With those words, Cardinal Daniel DiNardo of Galveston-Houston, the current president of the U.S. Conference of Catholic Bishops, opened their 2019 General Assembly this week. The most recent revelations about systemic sexual abuse and harassment have lent particular urgency to this attempt to standardize and apply the same standards to bishops as to priests: Theodore McCarrick, former Archbishop of Washington, D.C., was defrocked after credible allegations of abuse and misconduct surfaced, and Michael J. Bransfield, former Bishop of West Virginia, was forced to step down in the fall while under investigation for systemic sexual harassment and corruption, as revealed by the Washington Post.

The new rules the bishops passed did not, despite strong encouragement from advocates inside and outside the Church, mandate independent lay involvement in investigations of bishops.
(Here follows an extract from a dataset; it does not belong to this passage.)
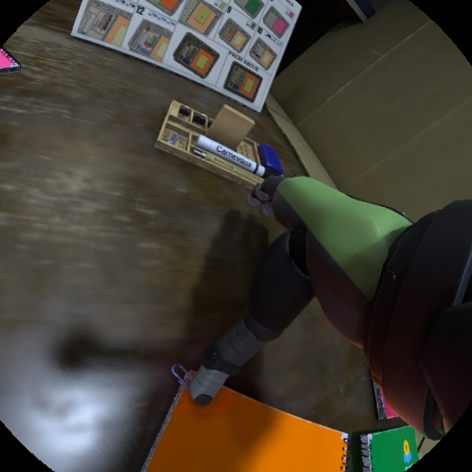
The Conference did overwhelmingly approve a policy stating that laity should be involved in the process of investigations.
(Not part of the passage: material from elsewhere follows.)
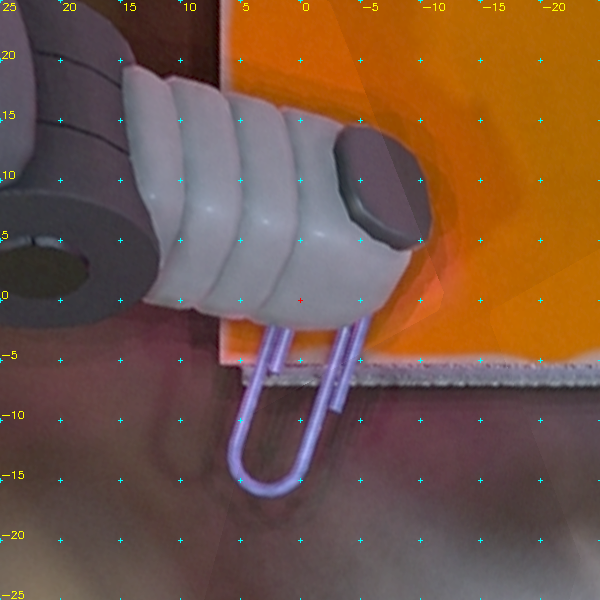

Last November, Catholic bishops gathered in Baltimore determined to act on problems raised by gaps in the 2002 “Dallas Charter” for the Protection of Children and Young Adults – most notably that it did not explicitly extend to bishops. Then, as their deliberations were about to begin, they abruptly stopped on the request of the Vatican. There was going to be an international consultation and a new set of rulings from Pope Francis to help the whole Church deal with the sex abuse crisis – even in jurisdictions outside the U.S. where a wave of accusations has not yet hit the Church.
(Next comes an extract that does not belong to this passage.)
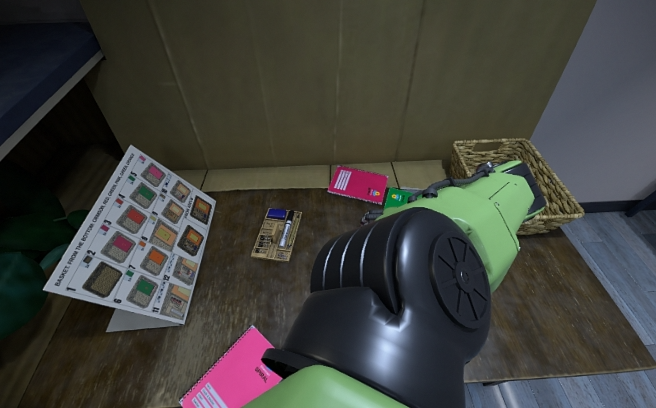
That hope was realized in part with a February gathering in Rome and a motu propio last month from Pope Francis, which spells out new global policies on clergy abuse and cover up. This week, the bishops met in Baltimore again, to set up more stable and better procedures for dealing with abuse from a bishop.

Pope Francis’ motu propio states simply that investigations of bishops may involve lay experts, rather than declaring that they must involve lay experts. The responsibility to investigate lies in the hands of the metropolitan bishop, the head of the local region of bishops (or his assistant bishop in cases of accusations against the metropolitan).

Many activists are skeptical of this model. As Bob Hoatson, president of Road to Recovery and an advocate for survivors of sexual abuse puts it, “I think the Church is inherently incapable of policing itself. It’s only since the attorneys general of the United States have gotten involved in the investigations that we’ve made progress.”

Even lay members of the institutional apparatus of the Church are calling for expanded lay involvement. Dr. Francesco Cesareo, the head of the National Review Board (NRB), which investigates the Church’s compliance with its commitments to fight sexual abuse, puts it this way in his report to the USCCB’s General Assembly: “The NRB remains uncomfortable with allowing bishops to review allegations against other bishops as this essentially means bishops policing bishops. The metropolitan will gain greater credibility if a lay commission is established when allegations come forward to assist in the process as has been the case with lay review boards on the local level.”